No domestic spying? How NSA collects Americans' cross-border emails
An NSA source has admitted the agency’s data collection technology makes it impossible to intercept communication with foreigners without gathering data on US citizens. This counters Obama’s claim that US surveillance only concerns ‘terrorist threats.’
A senior official at the National Security Agency anonymously
explained the process to The New York Times, broadly confirming
the revelations about US spying mechanisms leaked by Edward
Snowden in previous weeks.
According to Foreign Intelligence Surveillance Act (FISA)
regulations from 2008, the NSA is only allowed to track
communication between foreign suspects, or a foreigner and an
American, without a warrant.
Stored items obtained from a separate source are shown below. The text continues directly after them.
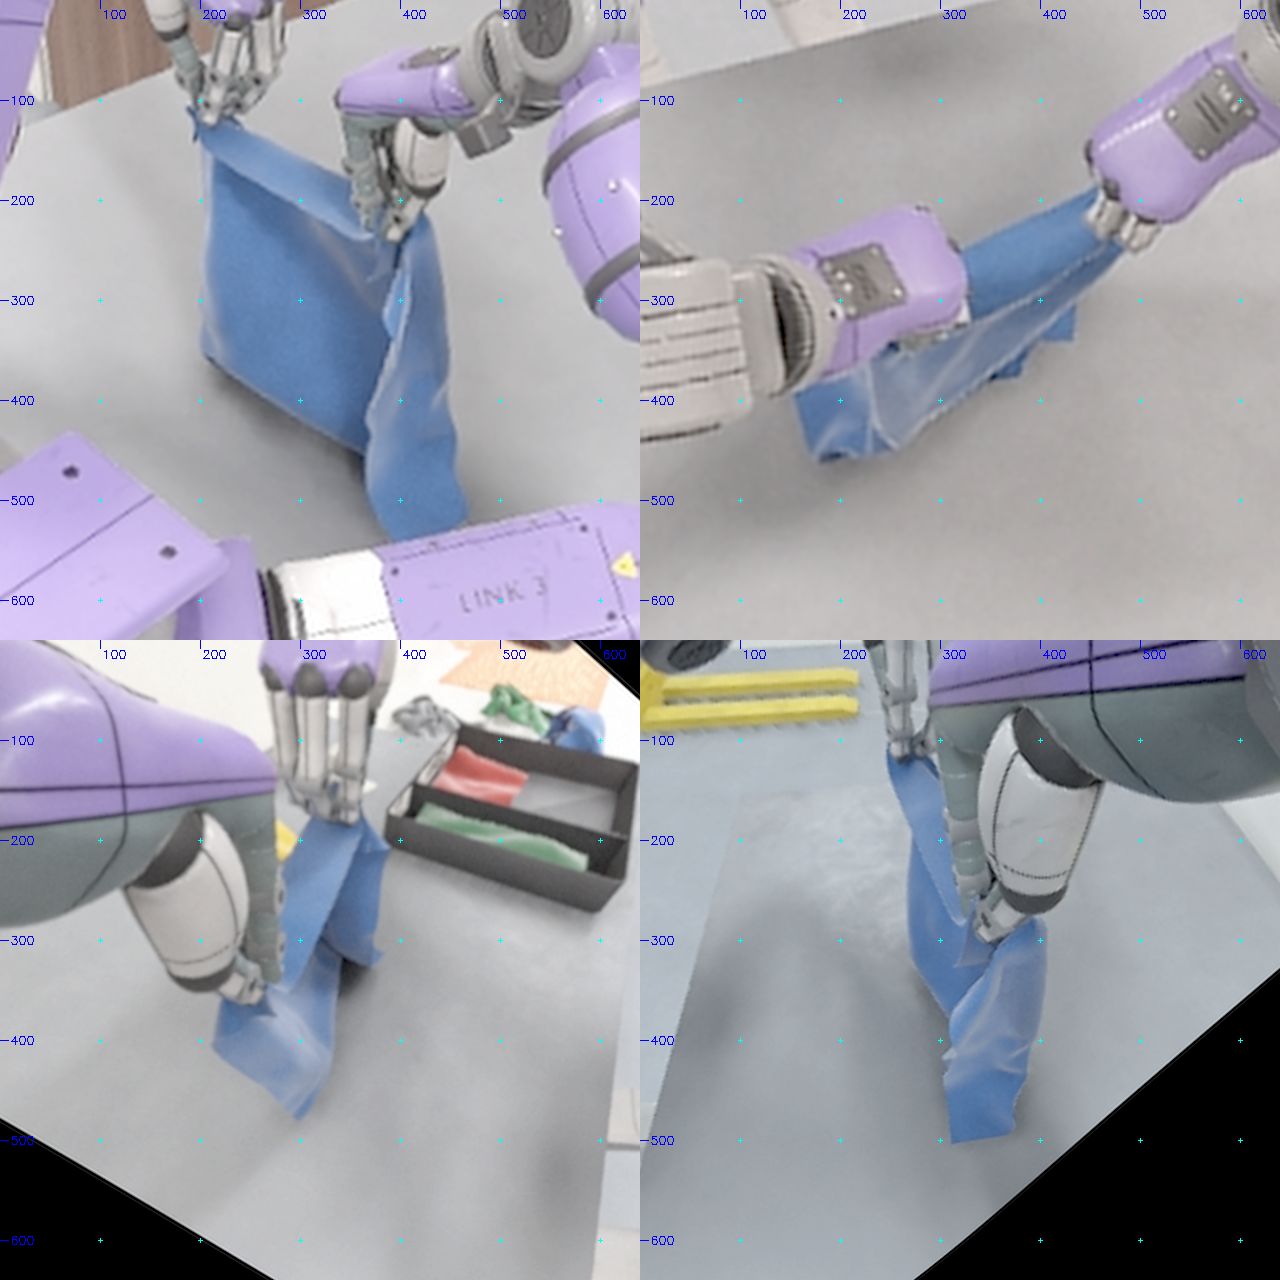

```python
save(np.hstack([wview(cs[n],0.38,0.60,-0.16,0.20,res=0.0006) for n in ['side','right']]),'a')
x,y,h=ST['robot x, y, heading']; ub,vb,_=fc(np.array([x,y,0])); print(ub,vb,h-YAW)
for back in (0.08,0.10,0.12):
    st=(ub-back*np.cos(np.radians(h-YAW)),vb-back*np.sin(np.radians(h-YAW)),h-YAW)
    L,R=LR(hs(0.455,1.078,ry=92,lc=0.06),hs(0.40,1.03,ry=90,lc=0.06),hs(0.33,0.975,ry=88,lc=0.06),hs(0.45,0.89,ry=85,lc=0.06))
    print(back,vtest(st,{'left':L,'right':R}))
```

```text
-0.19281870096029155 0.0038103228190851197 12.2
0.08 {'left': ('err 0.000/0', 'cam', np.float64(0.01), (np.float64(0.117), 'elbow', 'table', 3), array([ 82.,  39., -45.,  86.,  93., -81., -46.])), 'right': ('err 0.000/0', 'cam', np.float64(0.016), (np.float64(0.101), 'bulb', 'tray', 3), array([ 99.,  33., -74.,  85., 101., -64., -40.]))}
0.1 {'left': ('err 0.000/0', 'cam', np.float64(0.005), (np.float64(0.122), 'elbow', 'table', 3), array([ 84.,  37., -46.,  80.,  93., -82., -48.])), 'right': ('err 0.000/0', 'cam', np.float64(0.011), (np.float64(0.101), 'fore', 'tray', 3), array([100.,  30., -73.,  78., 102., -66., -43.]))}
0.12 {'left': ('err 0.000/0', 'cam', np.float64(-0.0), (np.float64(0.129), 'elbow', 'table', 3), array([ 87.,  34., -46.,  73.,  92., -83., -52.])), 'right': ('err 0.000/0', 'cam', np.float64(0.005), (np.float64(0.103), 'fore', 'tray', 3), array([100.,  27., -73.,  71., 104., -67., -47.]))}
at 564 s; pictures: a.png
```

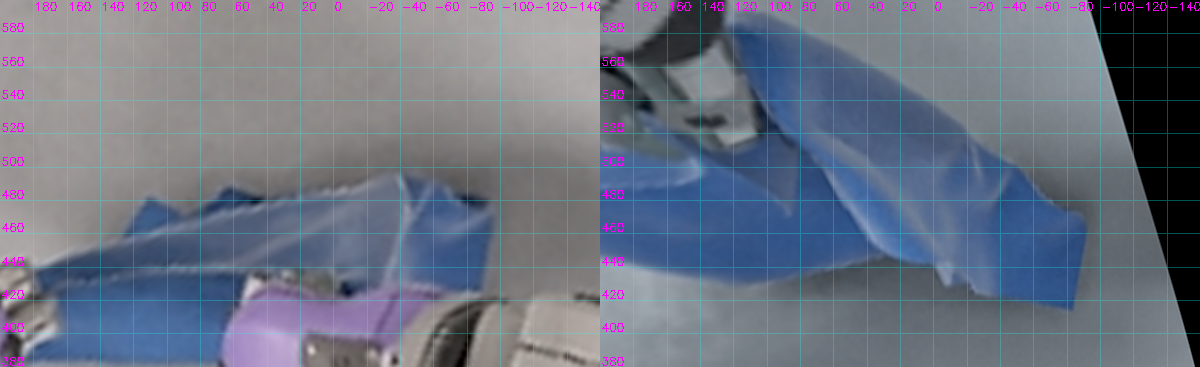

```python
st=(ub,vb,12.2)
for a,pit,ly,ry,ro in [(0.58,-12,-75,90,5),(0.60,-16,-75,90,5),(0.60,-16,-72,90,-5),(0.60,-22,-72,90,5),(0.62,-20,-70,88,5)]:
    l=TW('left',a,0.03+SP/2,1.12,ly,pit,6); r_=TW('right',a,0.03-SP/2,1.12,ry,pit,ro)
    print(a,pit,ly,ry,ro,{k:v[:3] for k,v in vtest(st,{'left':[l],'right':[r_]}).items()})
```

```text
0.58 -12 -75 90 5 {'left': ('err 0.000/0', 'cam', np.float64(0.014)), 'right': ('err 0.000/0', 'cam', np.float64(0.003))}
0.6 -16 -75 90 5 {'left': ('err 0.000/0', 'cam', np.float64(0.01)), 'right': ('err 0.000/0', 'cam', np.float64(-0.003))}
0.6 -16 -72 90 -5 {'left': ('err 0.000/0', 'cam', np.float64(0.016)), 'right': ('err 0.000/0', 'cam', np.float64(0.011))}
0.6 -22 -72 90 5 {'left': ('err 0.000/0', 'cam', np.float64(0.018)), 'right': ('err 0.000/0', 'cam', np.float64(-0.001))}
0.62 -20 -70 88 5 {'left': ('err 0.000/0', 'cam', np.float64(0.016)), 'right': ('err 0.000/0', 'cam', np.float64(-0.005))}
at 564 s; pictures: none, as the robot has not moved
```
Collecting data exchanged between US
citizens that way is illegal.
But it appears to be impossible to filter out data relevant to a
particular suspect in real-time without capturing a much larger
flow of information passing through the world’s communication
cables, as data parcels are fractured and need to be copied whole
before being pieced together.
This data includes communication between non-suspect US citizens,
although accessing such correspondence is illegal.
The needed information concerning legitimate foreign suspects is
picked out from the mass with what the source called a “very
precise” ‘selector’ - an email address, name or some other
form of identifier pertinent to a suspect. Then, a “clone of
selected communication links” such as emails or internet
browsing histories is made. It is then stored and distributed to
other agencies for further investigation.
The rest of the information is discarded, according to the
source. He added that since the overall
amount of data gathered is so huge, it can only be stored for a
limited time – so “retrospective searches” are not
possible. Snowden’s records indicated the storage period to be up
to three days.
But the NSA insider admitted that illegal American data is
gathered not only at the initial stage, but is sometimes
“inadvertently collected” after the filter is applied
(picture it as a very precise Google search that nevertheless
produces accidental results). After presumably being illegally
examined by an NSA agent, this data is removed within “a small
number of seconds.”
The NSA employee claimed that such “overcollection” of US
data occurs routinely, but is regularly reported to overseers,
and the ‘selector’ search mechanisms are modified to produce
results more relevant to catching actual terror suspects.
In response to the revelations, NSA spokesperson Judith A. Emmel
told The Times that the agency “collects only what it is
explicitly authorized to collect,” and that its targets are
“foreign powers and their agents, foreign organizations,
foreign persons or international terrorists.”
Earlier this week, Obama also staunchly defended the NSA.
“We don't have a domestic spying program. What we do have are
some mechanisms where we can track a phone number or an email
address that we know is connected to some sort of terrorist
threat,” the President said on the Tonight Show.
The validity of those statements seems to hinge on a somewhat
narrow and self-defined meaning of what it is to “collect”
data and to “target.”
Assuming that NSA agents work exclusively in good faith and never
break regulations, it is plausible that they “collect”
only information from suspects, and that US individuals are never
“targeted.” That is, their names are never typed in as
‘selectors.’
But in a more general way, it is also clear that even the most
honest-minded NSA staff will possess information relating to
millions of innocent Americans, which they are not legally
allowed to read, and that this information will be accessed on a
routine basis - without any legal or practical supervision.